SAVANNAH, GA (WTOC) - Last year, nearly 10,000 car accidents were reported at intersections across Savannah.
WTOC is identifying those danger zones to keep you informed. We've crunched hundreds of accident reports to pinpoint the riskiest intersections.
One of the spots considered to be the most dangerous is White Bluff and Abercorn. The area came in as not only the intersection with the most accidents but also the one involving the most trips to the hospital. In 2017, more than 20 percent of wrecks at intersections were with injuries, and even worse, fatalities.
In anyone's daily commute, it's safe to say you'll hit a busy intersection, and also that more than five percent of those living in Savannah had a wreck at an intersection in 2017.
"Everyone's in a hurry. When people get behind the wheel of their cars, their personality completely changes and they just want you out of the way. I got to get by 'ya," said Chuck Kearns, Chatham Emergency Services.
Here's a look at the top six spots where the most dangerous wrecks happened in Savannah:
- Abercorn and White Bluff with one-fourth of accidents being dangerous
- Intersections at I-16 and Chatham Parkway (tied with number 1)
- King George and Abercorn
- Abercorn and Rio Road
- DeRenne Avenue and Truman Parkway
- Martin Luther King and 37th Street
WTOC also dug through the records to find out the dangerous times for driving through an intersection. Despite the morning rush hour, almost half of the dangerous wrecks happened when most were heading home from work and school, from noon to 6 p.m.
We requested a detailed list of every accident from the police department - almost 200 pages front and back. To tell you how Savannah Police monitor and responds to these accidents, we can't, because they denied our interview requests three times. We did, however, obtain police body cam footage from intersection crashes in 2017 through a Freedom of Information Act. Safety must be a top priority for first responders like Chuck Kearns, who runs Chatham Emergency Services.

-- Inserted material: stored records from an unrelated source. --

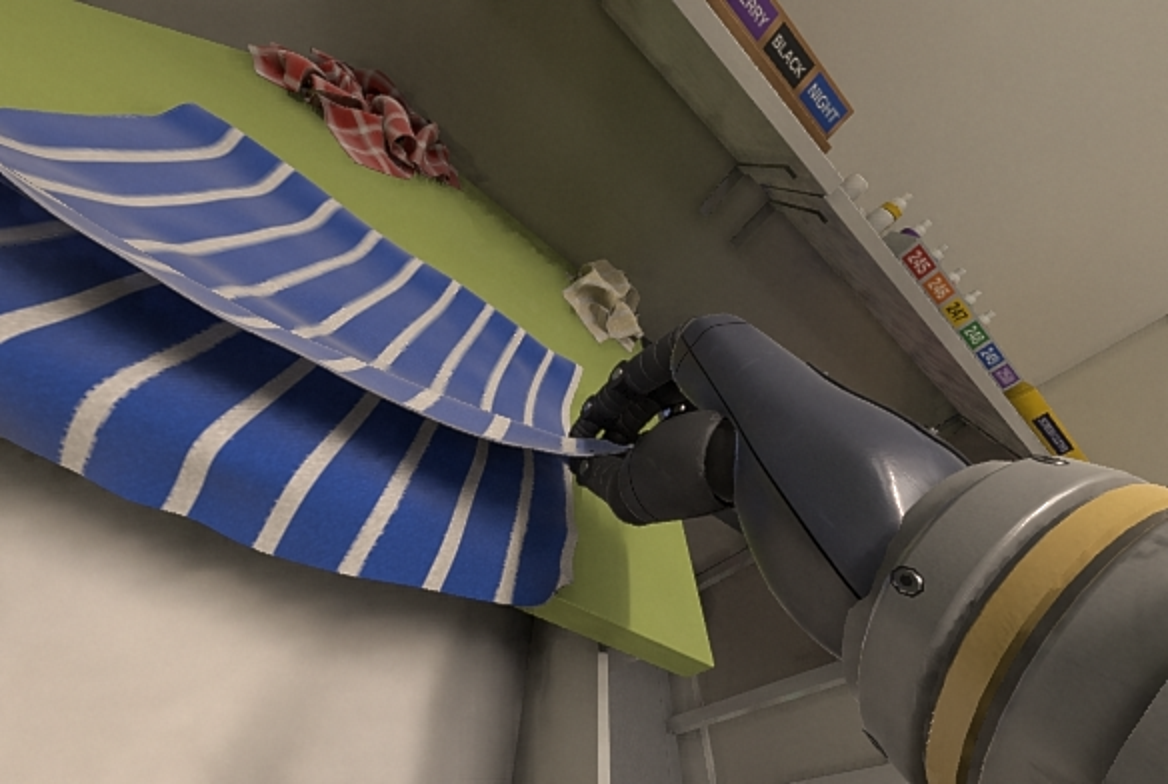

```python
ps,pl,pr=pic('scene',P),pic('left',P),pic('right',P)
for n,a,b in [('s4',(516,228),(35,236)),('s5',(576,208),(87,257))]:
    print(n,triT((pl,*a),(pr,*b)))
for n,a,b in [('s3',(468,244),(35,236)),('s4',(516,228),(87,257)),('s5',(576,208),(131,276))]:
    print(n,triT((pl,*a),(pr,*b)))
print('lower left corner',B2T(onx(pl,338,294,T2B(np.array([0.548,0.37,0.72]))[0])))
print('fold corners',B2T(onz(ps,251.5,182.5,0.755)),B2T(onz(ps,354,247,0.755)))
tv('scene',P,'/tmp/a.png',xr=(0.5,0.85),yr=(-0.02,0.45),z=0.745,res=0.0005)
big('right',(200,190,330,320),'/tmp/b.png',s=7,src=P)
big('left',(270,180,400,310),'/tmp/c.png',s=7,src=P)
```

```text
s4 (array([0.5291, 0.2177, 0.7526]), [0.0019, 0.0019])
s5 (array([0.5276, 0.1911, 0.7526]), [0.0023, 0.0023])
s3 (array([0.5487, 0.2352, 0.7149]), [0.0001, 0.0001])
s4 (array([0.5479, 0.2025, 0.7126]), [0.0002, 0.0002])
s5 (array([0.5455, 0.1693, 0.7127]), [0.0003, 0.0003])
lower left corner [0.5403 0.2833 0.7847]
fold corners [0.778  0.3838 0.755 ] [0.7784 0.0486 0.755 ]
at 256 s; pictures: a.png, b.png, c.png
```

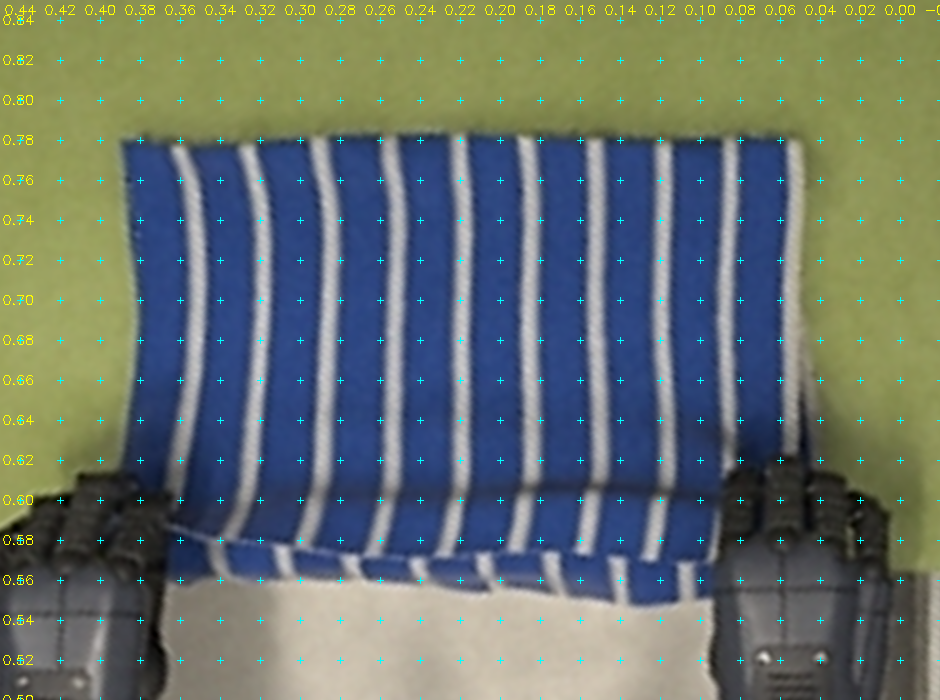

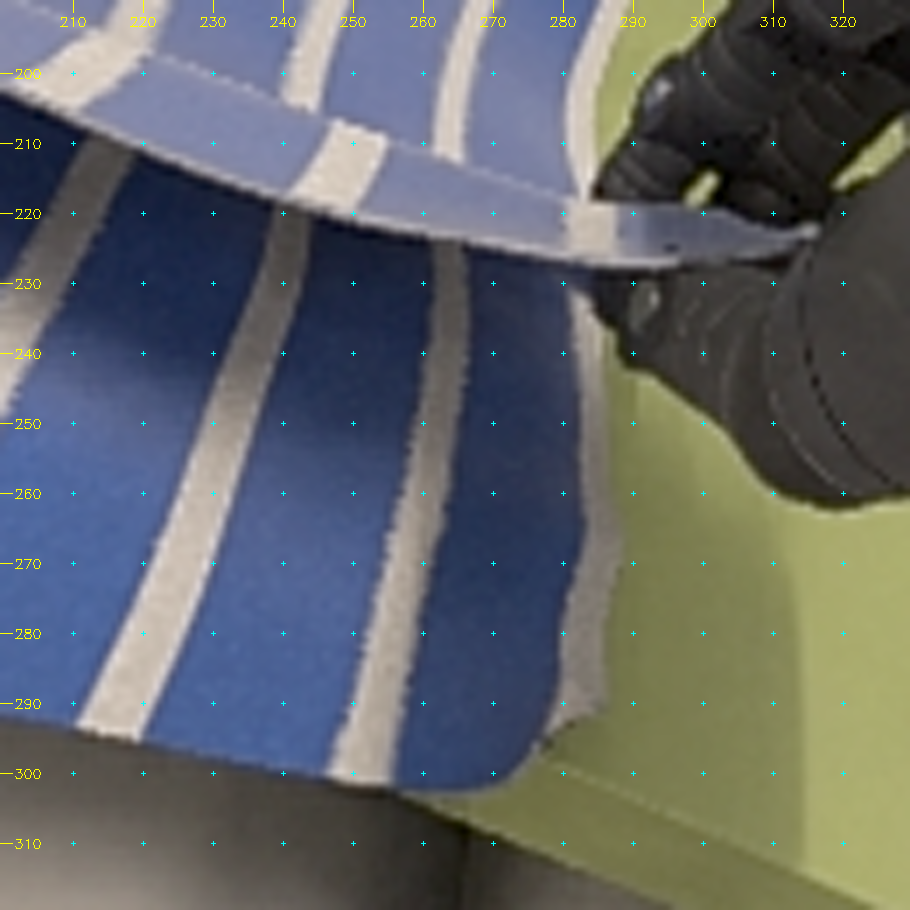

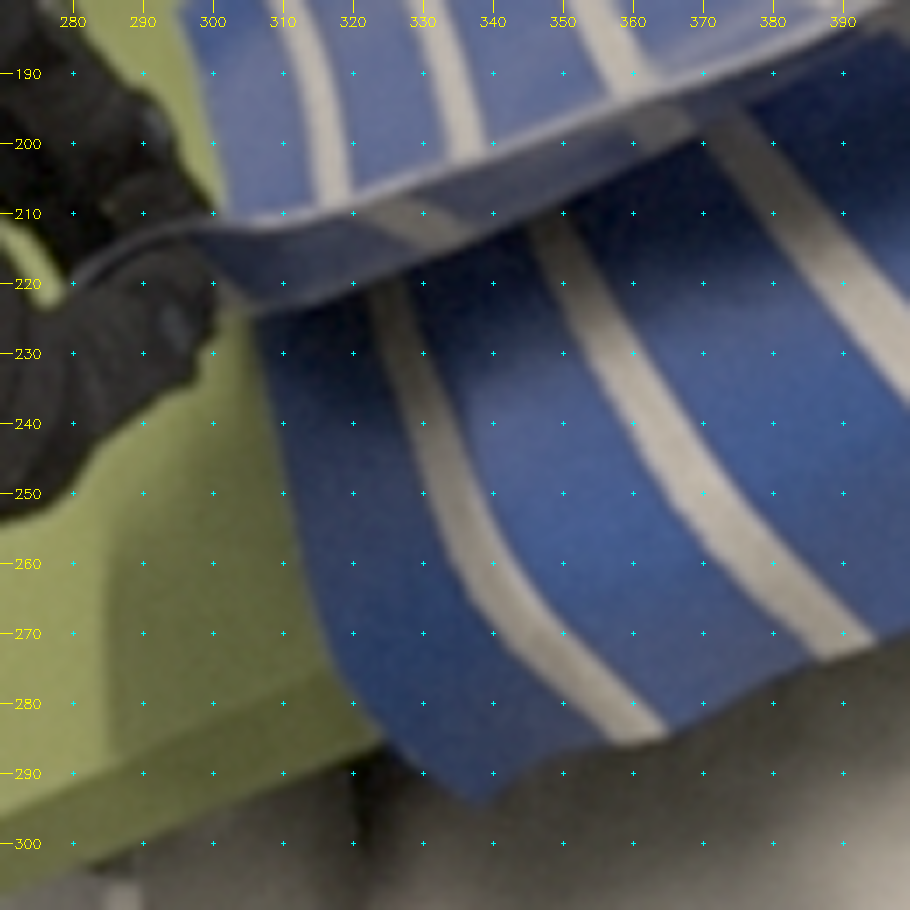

"We recently had a paramedic that was getting back into his ambulance on DeRenne," Kearns said. "As he just stepped up on the sideboard of the cab and he had his hand on the door, a car came by too close, grabbed the door, ripped it out of his hand, and bent it backwards on the ambulance. The guy sideswiped us and nearly killed a paramedic on that call."
The city of Savannah tracks accident data, too, but it's a little different. The city's data combines the volume of traffic on a particular road and how many crashes happen there. It doesn't take into account if injuries or fatalities were a result of a crash, so the city's top intersections are different than WTOC's list.
"We'll do a traffic study or go in and investigate and look for issues at the intersections," said Stephen Henry, Traffic Engineering Administrator.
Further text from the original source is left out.